“I love song craft,” says longtime folksinger Mason Jennings, who’s spent the bulk of the past 25 years onstage and in the writing room. “A song is like a boat on the water, and you’re trying to make it float using as few pieces as you can. If you do it right, a song can be very healing. This album feels that way to me. It’s a love letter to songwriting.”
He’s talking about Real Heart, his fourteenth solo album, which due out on February 4th via Loosegroove Records. Jennings calls it “the unabashed folk record that I have been wanting to make for years,” pointing to the project’s warm mix of acoustic guitar, unforced vocals, and autobiographical lyrics. At the same time, Real Heart also reaches beyond the genre’s boundaries, making room for nuanced layers of horns, strings, and piano. The result is a record that both reclaims and redefines Mason Jennings’ role as a leading light in the folk community, with production from Malfunkshun’s Regan Hagar and Pearl Jam’s Stone Gossard.

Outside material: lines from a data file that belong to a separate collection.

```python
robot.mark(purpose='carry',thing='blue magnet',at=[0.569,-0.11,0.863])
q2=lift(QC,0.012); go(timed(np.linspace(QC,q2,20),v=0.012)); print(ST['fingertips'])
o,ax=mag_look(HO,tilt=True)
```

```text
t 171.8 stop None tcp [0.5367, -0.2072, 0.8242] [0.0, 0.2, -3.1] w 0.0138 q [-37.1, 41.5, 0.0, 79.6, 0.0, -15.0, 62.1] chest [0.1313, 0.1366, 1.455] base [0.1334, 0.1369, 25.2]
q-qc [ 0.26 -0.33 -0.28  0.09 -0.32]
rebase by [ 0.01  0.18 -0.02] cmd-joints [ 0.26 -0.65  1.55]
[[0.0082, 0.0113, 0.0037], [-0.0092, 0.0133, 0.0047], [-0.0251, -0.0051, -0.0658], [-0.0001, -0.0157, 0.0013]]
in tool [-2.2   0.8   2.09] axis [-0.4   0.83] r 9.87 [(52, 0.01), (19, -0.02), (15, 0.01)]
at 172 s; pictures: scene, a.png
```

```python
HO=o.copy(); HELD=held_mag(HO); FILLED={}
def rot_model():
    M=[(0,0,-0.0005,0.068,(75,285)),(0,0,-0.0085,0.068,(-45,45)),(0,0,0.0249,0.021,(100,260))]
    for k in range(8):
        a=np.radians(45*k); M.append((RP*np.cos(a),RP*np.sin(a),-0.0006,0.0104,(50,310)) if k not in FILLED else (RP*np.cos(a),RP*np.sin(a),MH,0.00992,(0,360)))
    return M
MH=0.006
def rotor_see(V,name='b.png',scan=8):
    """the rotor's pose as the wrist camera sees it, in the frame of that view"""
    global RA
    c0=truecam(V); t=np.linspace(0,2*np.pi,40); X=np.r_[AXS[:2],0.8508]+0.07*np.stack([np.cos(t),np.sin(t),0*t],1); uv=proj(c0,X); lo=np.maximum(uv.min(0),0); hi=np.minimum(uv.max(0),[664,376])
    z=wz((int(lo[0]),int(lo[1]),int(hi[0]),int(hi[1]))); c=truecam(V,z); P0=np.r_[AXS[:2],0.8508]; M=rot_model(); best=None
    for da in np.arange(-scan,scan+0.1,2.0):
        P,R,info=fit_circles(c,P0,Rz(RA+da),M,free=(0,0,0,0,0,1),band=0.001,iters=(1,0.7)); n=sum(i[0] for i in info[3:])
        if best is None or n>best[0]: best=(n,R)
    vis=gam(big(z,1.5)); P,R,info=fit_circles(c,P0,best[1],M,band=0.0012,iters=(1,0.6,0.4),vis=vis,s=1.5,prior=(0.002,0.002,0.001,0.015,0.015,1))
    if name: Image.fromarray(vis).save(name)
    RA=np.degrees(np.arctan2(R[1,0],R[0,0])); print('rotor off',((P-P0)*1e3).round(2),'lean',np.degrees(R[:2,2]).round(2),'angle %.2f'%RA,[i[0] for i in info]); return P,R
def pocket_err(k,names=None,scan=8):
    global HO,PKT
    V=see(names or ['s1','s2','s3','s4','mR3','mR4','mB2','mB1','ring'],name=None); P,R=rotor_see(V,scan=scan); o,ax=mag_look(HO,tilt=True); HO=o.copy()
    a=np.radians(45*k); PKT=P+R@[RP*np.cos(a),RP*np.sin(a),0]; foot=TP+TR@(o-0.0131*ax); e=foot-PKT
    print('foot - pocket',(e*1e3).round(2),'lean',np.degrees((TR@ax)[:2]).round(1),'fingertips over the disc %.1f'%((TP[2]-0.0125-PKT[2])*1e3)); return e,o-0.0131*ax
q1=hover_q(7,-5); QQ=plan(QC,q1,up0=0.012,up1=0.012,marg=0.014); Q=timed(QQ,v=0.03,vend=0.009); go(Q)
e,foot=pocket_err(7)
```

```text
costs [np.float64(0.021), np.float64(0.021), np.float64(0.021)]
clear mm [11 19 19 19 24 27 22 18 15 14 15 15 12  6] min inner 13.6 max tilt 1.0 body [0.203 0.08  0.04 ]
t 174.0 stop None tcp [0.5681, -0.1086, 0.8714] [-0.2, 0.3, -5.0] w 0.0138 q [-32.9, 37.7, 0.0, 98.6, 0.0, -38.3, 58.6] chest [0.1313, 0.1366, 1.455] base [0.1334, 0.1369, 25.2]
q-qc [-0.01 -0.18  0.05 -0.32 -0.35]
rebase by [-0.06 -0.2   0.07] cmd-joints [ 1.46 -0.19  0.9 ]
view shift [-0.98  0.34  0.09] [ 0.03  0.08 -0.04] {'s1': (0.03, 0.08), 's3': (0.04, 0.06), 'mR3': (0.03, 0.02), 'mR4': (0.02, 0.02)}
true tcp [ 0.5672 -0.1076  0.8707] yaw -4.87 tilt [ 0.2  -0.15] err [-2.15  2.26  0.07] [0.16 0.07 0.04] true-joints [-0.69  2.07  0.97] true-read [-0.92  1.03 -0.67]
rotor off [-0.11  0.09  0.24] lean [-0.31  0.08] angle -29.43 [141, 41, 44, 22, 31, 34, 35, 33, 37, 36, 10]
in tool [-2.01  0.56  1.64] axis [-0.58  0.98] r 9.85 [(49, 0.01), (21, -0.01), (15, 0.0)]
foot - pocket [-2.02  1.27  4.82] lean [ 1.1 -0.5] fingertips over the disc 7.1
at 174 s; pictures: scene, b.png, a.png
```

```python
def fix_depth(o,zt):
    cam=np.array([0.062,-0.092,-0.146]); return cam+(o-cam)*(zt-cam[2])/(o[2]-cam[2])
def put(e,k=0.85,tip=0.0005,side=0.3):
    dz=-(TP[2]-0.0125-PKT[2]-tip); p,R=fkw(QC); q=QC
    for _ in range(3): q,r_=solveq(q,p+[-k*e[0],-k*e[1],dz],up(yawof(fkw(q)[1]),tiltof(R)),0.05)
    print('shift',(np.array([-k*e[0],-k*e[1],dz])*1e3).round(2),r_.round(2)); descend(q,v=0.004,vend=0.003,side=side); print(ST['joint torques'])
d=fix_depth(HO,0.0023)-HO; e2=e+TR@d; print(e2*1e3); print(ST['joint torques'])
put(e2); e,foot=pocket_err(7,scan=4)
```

The last time we heard from Jennings, he was stretching his legs with Painted Shield, the synth-based supergroup whose self-titled debut album appeared in 2020. Recorded alongside Gossard, drummer Matt Chamberlain, and keyboardist/singer Brittany Davis, the album traded the organic sounds of Jennings’ earlier work for something more digital and driving. Fronting a band was a new experience for Jennings, affording him the opportunity to work with new collaborators and genre-crossing arrangements. It also shed new light on his own music.
“Being in that band really freed me up as a solo artist,” he explains. “The Painted Shield album was so bombastic that it allowed me up to put my folk hat back on once I began writing these new songs. Real Heart exists within the world of Nick Drake, John Fahey, and the acoustic Led Zeppelin songs that I love so much, with arrangements that often remind me of Tom Waits.. That’s the sound of this record, and I didn’t worry about bringing in new elements from other genres, just for diversity’s sake. I let this music be what it wanted to be.”
Real Heart is the sound of a musician easing back into his own skin and making art not only on his own terms, but on his own turf, too. Jennings began recording the album at his lake house outside St. Paul, Minnesota, strumming each song while staring at the water outside. “I live in a house that’s all glass windows, and I’d stare at the big lake while tracing these songs,” he explains. “I used one microphone and kept everything very basic, and that’s a big part of the record’s vibe. You can hear the room itself. It’s less about performance and pretense, and it’s more like we’re sitting in a room together, having a conversation. The cover art is a woven wall-hanging that my wife Josie made that is hanging on our lake house wall. That sets the tone: warmth, home, and intimacy.”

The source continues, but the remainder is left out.